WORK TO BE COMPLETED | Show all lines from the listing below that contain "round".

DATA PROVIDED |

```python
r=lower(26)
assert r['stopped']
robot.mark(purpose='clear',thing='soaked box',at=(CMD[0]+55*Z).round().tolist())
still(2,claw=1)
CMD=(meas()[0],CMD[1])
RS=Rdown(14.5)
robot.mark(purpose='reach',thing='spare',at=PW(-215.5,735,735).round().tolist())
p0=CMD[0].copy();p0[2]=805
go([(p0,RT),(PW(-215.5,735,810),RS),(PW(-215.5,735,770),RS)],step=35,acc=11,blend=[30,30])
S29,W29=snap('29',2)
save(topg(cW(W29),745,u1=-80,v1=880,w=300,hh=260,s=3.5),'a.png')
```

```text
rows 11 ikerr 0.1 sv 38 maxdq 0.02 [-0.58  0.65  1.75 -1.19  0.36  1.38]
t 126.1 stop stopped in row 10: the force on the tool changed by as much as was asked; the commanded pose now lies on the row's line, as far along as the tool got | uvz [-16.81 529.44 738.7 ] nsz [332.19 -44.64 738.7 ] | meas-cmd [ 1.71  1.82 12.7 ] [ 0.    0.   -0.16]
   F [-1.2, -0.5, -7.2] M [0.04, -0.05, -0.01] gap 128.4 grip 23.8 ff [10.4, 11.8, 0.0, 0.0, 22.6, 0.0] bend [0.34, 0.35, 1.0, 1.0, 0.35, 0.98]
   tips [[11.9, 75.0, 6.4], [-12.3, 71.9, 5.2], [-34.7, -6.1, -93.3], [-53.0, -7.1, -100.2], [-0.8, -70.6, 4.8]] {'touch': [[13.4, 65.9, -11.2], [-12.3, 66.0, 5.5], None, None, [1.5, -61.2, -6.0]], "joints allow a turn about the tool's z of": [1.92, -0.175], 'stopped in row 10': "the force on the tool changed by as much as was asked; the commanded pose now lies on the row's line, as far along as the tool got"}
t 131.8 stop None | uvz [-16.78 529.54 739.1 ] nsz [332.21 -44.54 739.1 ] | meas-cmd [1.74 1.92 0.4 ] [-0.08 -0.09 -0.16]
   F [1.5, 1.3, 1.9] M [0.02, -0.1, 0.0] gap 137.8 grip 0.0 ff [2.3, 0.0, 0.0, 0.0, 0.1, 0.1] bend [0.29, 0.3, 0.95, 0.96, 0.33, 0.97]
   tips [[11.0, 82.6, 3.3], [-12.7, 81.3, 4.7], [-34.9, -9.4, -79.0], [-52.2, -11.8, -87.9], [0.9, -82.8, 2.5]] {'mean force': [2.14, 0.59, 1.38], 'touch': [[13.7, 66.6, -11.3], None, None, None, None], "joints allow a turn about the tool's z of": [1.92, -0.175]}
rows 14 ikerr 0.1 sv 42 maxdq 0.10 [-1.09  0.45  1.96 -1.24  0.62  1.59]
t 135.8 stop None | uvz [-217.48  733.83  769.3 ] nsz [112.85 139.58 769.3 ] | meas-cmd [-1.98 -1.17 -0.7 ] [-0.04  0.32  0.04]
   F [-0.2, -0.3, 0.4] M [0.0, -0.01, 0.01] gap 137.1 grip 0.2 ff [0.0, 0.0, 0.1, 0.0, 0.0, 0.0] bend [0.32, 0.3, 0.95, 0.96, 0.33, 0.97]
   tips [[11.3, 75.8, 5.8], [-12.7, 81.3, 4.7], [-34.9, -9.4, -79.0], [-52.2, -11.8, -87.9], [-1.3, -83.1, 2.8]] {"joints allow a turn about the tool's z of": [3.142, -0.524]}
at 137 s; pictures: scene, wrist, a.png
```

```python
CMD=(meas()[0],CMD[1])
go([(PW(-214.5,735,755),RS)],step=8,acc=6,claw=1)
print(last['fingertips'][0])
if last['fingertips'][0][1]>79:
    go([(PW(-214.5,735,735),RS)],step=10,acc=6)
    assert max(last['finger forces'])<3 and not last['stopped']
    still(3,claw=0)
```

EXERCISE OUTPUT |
robot.mark(purpose='clear',thing='soaked box',at=(CMD[0]+55*Z).round().tolist())
robot.mark(purpose='reach',thing='spare',at=PW(-215.5,735,735).round().tolist())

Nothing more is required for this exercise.